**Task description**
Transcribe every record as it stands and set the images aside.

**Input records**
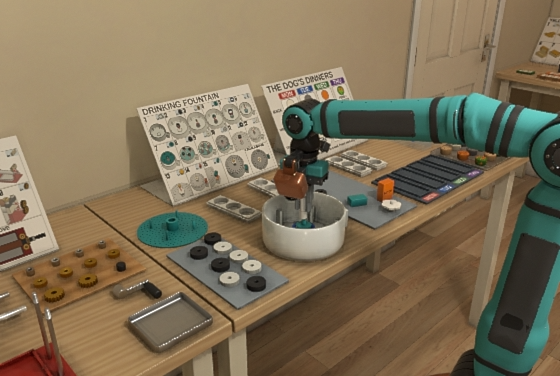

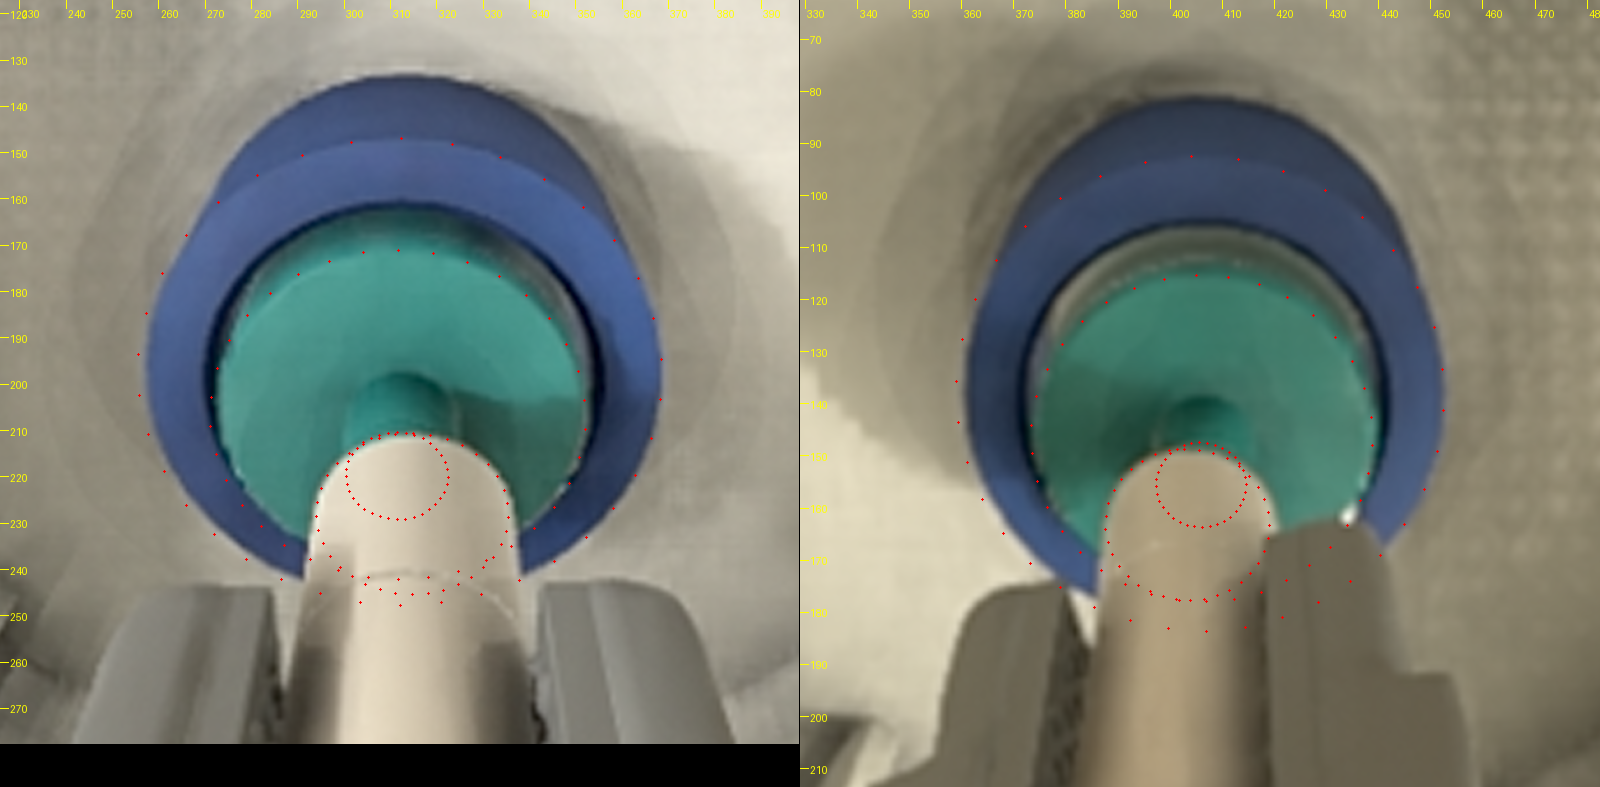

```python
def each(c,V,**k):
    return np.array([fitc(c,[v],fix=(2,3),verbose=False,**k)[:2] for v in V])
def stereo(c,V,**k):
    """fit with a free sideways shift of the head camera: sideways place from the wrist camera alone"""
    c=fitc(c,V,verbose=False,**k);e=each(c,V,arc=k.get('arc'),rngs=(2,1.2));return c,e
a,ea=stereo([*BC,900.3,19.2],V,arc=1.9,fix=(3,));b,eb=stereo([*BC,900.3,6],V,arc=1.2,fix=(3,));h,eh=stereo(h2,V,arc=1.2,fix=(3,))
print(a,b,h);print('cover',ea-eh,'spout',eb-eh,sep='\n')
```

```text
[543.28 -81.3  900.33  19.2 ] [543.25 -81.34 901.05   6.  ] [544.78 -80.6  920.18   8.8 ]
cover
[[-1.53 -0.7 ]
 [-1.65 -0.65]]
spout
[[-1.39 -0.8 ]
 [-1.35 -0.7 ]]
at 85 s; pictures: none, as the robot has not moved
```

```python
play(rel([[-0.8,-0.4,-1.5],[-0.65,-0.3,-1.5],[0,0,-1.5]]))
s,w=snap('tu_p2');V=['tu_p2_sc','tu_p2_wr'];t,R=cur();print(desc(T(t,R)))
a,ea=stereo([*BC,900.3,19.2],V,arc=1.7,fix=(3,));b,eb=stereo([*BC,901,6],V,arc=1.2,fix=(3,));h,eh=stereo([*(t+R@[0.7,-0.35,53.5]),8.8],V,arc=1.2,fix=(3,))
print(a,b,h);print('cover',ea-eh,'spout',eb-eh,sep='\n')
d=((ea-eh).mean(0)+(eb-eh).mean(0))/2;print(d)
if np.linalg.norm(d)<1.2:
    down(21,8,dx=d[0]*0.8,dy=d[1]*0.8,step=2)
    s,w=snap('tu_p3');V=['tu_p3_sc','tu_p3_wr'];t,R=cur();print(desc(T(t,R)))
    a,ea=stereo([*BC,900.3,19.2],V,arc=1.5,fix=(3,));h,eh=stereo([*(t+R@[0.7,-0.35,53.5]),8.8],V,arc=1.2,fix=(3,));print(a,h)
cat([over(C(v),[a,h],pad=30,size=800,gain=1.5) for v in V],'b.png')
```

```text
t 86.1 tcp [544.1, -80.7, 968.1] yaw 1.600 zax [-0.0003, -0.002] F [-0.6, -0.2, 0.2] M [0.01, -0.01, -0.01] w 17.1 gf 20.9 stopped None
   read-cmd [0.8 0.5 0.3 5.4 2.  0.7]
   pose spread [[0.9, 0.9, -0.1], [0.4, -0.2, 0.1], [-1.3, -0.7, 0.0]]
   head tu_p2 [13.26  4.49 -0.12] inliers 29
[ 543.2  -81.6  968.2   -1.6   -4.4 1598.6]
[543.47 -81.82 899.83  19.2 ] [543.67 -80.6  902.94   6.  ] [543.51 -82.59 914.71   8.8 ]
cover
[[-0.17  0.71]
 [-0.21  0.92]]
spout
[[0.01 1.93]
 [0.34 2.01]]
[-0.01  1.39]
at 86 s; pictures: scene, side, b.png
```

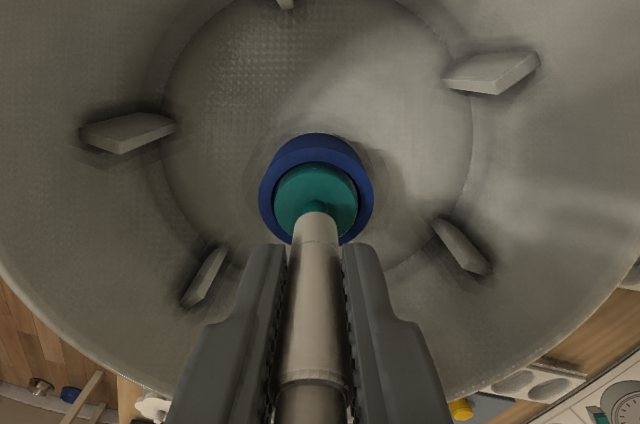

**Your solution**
```python
def each(c,V,**k):
    return np.array([fitc(c,[v],fix=(2,3),verbose=False,**k)[:2] for v in V])
def stereo(c,V,**k):
    """fit with a free sideways shift of the head camera: sideways place from the wrist camera alone"""
    c=fitc(c,V,verbose=False,**k);e=each(c,V,arc=k.get('arc'),rngs=(2,1.2));return c,e
a,ea=stereo([*BC,900.3,19.2],V,arc=1.9,fix=(3,));b,eb=stereo([*BC,900.3,6],V,arc=1.2,fix=(3,));h,eh=stereo(h2,V,arc=1.2,fix=(3,))
print(a,b,h);print('cover',ea-eh,'spout',eb-eh,sep='\n')
```

```text
[543.28 -81.3  900.33  19.2 ] [543.25 -81.34 901.05   6.  ] [544.78 -80.6  920.18   8.8 ]
cover
[[-1.53 -0.7 ]
 [-1.65 -0.65]]
spout
[[-1.39 -0.8 ]
 [-1.35 -0.7 ]]
at 85 s; pictures: none, as the robot has not moved
```

```python
play(rel([[-0.8,-0.4,-1.5],[-0.65,-0.3,-1.5],[0,0,-1.5]]))
s,w=snap('tu_p2');V=['tu_p2_sc','tu_p2_wr'];t,R=cur();print(desc(T(t,R)))
a,ea=stereo([*BC,900.3,19.2],V,arc=1.7,fix=(3,));b,eb=stereo([*BC,901,6],V,arc=1.2,fix=(3,));h,eh=stereo([*(t+R@[0.7,-0.35,53.5]),8.8],V,arc=1.2,fix=(3,))
print(a,b,h);print('cover',ea-eh,'spout',eb-eh,sep='\n')
d=((ea-eh).mean(0)+(eb-eh).mean(0))/2;print(d)
if np.linalg.norm(d)<1.2:
    down(21,8,dx=d[0]*0.8,dy=d[1]*0.8,step=2)
    s,w=snap('tu_p3');V=['tu_p3_sc','tu_p3_wr'];t,R=cur();print(desc(T(t,R)))
    a,ea=stereo([*BC,900.3,19.2],V,arc=1.5,fix=(3,));h,eh=stereo([*(t+R@[0.7,-0.35,53.5]),8.8],V,arc=1.2,fix=(3,));print(a,h)
cat([over(C(v),[a,h],pad=30,size=800,gain=1.5) for v in V],'b.png')
```

```text
t 86.1 tcp [544.1, -80.7, 968.1] yaw 1.600 zax [-0.0003, -0.002] F [-0.6, -0.2, 0.2] M [0.01, -0.01, -0.01] w 17.1 gf 20.9 stopped None
   read-cmd [0.8 0.5 0.3 5.4 2.  0.7]
   pose spread [[0.9, 0.9, -0.1], [0.4, -0.2, 0.1], [-1.3, -0.7, 0.0]]
   head tu_p2 [13.26  4.49 -0.12] inliers 29
[ 543.2  -81.6  968.2   -1.6   -4.4 1598.6]
[543.47 -81.82 899.83  19.2 ] [543.67 -80.6  902.94   6.  ] [543.51 -82.59 914.71   8.8 ]
cover
[[-0.17  0.71]
 [-0.21  0.92]]
spout
[[0.01 1.93]
 [0.34 2.01]]
[-0.01  1.39]
at 86 s; pictures: scene, side, b.png
```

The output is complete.